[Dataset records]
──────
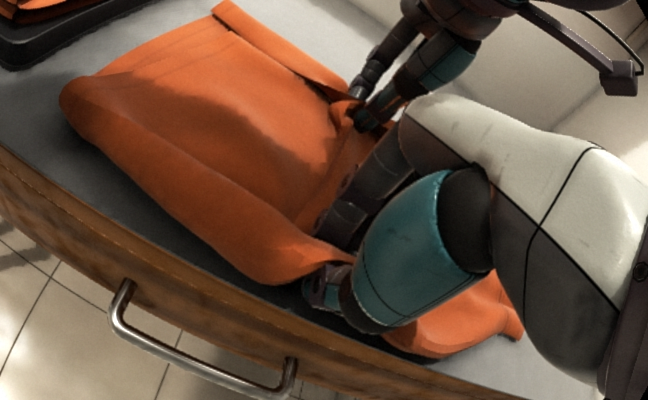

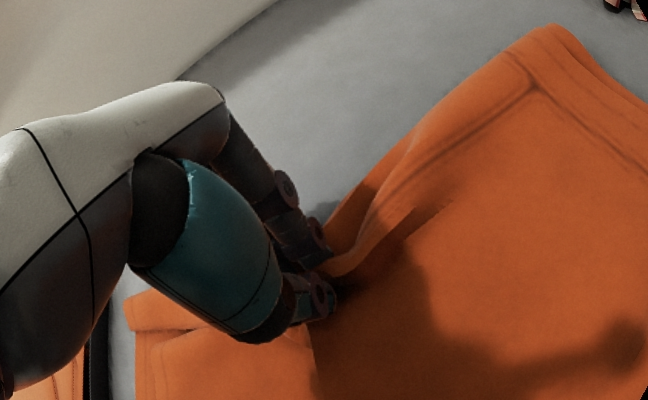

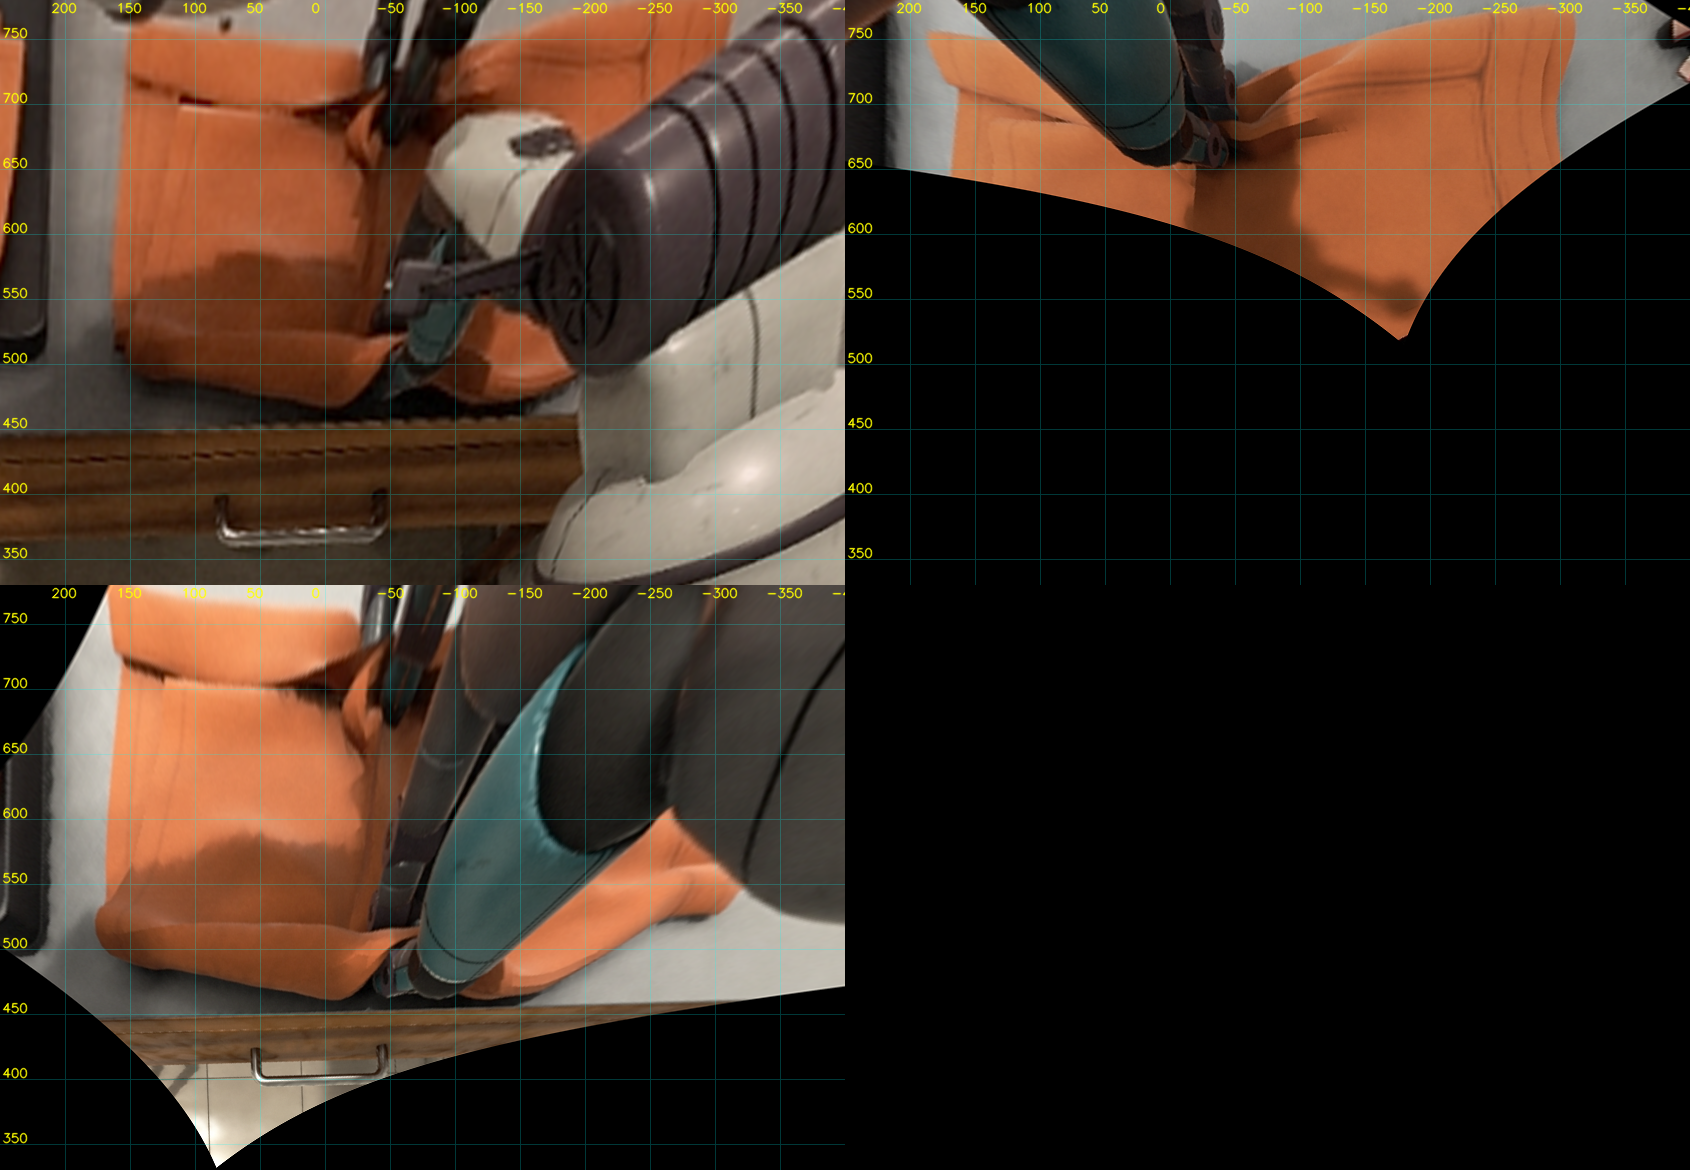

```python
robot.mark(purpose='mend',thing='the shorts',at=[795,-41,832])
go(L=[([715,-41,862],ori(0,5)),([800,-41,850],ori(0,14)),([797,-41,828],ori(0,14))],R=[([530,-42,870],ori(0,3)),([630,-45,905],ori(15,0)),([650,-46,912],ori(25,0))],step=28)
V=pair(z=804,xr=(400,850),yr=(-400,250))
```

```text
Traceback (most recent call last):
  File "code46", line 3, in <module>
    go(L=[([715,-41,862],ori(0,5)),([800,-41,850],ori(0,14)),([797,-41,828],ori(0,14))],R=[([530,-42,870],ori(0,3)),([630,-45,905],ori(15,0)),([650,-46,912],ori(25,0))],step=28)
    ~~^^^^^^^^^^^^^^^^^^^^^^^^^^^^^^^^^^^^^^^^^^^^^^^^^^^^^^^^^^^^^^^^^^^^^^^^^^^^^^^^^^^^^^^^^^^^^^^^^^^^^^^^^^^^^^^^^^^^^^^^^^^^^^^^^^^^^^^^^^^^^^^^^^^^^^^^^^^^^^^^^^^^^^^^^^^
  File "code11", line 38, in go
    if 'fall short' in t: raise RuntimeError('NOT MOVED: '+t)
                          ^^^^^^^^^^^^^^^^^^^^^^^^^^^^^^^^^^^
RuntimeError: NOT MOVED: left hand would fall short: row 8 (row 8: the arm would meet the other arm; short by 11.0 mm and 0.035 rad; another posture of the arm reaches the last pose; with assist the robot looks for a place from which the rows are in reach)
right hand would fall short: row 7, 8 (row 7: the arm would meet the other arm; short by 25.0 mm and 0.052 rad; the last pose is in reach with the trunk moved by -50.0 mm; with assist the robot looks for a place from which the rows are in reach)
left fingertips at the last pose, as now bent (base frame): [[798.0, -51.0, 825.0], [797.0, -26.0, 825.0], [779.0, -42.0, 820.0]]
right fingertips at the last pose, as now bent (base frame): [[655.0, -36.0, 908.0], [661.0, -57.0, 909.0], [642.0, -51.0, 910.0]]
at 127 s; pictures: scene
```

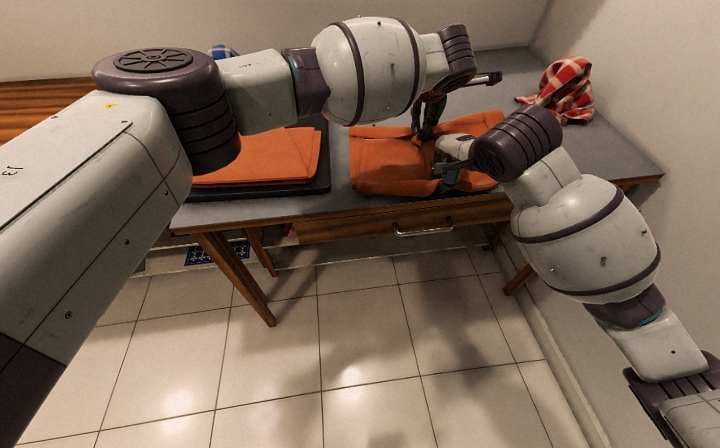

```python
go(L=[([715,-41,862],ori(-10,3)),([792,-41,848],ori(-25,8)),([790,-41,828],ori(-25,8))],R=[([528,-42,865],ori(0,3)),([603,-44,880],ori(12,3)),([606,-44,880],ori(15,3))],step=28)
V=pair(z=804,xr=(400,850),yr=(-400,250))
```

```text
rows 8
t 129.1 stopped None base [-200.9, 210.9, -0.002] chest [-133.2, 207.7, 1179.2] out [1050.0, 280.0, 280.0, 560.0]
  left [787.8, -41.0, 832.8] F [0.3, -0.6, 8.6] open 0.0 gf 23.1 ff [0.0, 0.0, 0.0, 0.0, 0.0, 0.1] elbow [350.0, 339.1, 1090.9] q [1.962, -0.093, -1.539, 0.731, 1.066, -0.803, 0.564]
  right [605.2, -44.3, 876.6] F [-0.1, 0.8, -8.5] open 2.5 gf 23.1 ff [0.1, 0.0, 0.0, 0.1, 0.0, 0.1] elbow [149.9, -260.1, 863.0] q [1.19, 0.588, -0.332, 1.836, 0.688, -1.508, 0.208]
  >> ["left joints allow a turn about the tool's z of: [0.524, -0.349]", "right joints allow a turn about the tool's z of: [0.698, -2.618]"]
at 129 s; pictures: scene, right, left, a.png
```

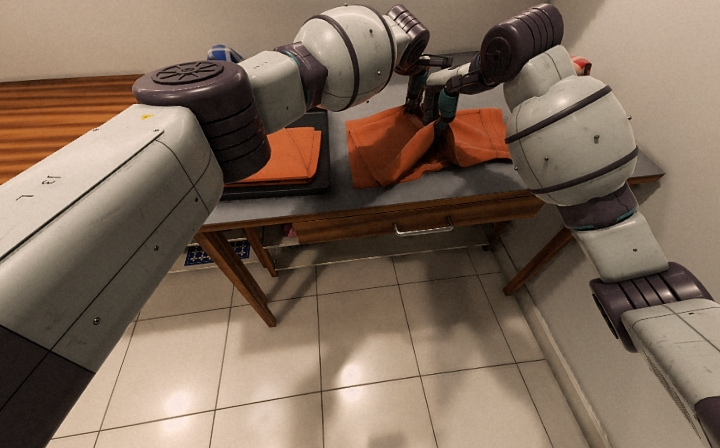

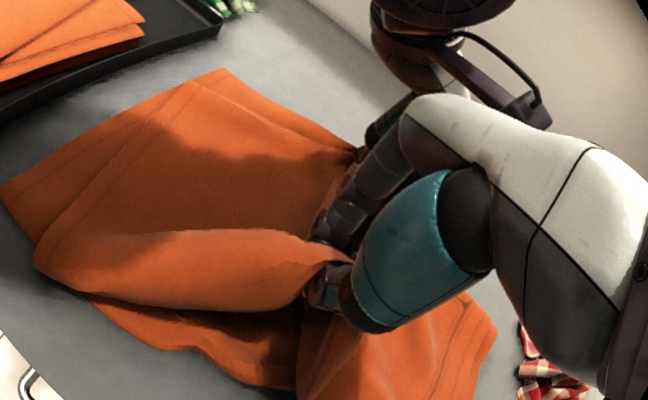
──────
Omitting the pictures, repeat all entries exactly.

```python
robot.mark(purpose='mend',thing='the shorts',at=[795,-41,832])
go(L=[([715,-41,862],ori(0,5)),([800,-41,850],ori(0,14)),([797,-41,828],ori(0,14))],R=[([530,-42,870],ori(0,3)),([630,-45,905],ori(15,0)),([650,-46,912],ori(25,0))],step=28)
V=pair(z=804,xr=(400,850),yr=(-400,250))
```

```text
Traceback (most recent call last):
  File "code46", line 3, in <module>
    go(L=[([715,-41,862],ori(0,5)),([800,-41,850],ori(0,14)),([797,-41,828],ori(0,14))],R=[([530,-42,870],ori(0,3)),([630,-45,905],ori(15,0)),([650,-46,912],ori(25,0))],step=28)
    ~~^^^^^^^^^^^^^^^^^^^^^^^^^^^^^^^^^^^^^^^^^^^^^^^^^^^^^^^^^^^^^^^^^^^^^^^^^^^^^^^^^^^^^^^^^^^^^^^^^^^^^^^^^^^^^^^^^^^^^^^^^^^^^^^^^^^^^^^^^^^^^^^^^^^^^^^^^^^^^^^^^^^^^^^^^^^
  File "code11", line 38, in go
    if 'fall short' in t: raise RuntimeError('NOT MOVED: '+t)
                          ^^^^^^^^^^^^^^^^^^^^^^^^^^^^^^^^^^^
RuntimeError: NOT MOVED: left hand would fall short: row 8 (row 8: the arm would meet the other arm; short by 11.0 mm and 0.035 rad; another posture of the arm reaches the last pose; with assist the robot looks for a place from which the rows are in reach)
right hand would fall short: row 7, 8 (row 7: the arm would meet the other arm; short by 25.0 mm and 0.052 rad; the last pose is in reach with the trunk moved by -50.0 mm; with assist the robot looks for a place from which the rows are in reach)
left fingertips at the last pose, as now bent (base frame): [[798.0, -51.0, 825.0], [797.0, -26.0, 825.0], [779.0, -42.0, 820.0]]
right fingertips at the last pose, as now bent (base frame): [[655.0, -36.0, 908.0], [661.0, -57.0, 909.0], [642.0, -51.0, 910.0]]
at 127 s; pictures: scene
```


```python
go(L=[([715,-41,862],ori(-10,3)),([792,-41,848],ori(-25,8)),([790,-41,828],ori(-25,8))],R=[([528,-42,865],ori(0,3)),([603,-44,880],ori(12,3)),([606,-44,880],ori(15,3))],step=28)
V=pair(z=804,xr=(400,850),yr=(-400,250))
```

```text
rows 8
t 129.1 stopped None base [-200.9, 210.9, -0.002] chest [-133.2, 207.7, 1179.2] out [1050.0, 280.0, 280.0, 560.0]
  left [787.8, -41.0, 832.8] F [0.3, -0.6, 8.6] open 0.0 gf 23.1 ff [0.0, 0.0, 0.0, 0.0, 0.0, 0.1] elbow [350.0, 339.1, 1090.9] q [1.962, -0.093, -1.539, 0.731, 1.066, -0.803, 0.564]
  right [605.2, -44.3, 876.6] F [-0.1, 0.8, -8.5] open 2.5 gf 23.1 ff [0.1, 0.0, 0.0, 0.1, 0.0, 0.1] elbow [149.9, -260.1, 863.0] q [1.19, 0.588, -0.332, 1.836, 0.688, -1.508, 0.208]
  >> ["left joints allow a turn about the tool's z of: [0.524, -0.349]", "right joints allow a turn about the tool's z of: [0.698, -2.618]"]
at 129 s; pictures: scene, right, left, a.png
```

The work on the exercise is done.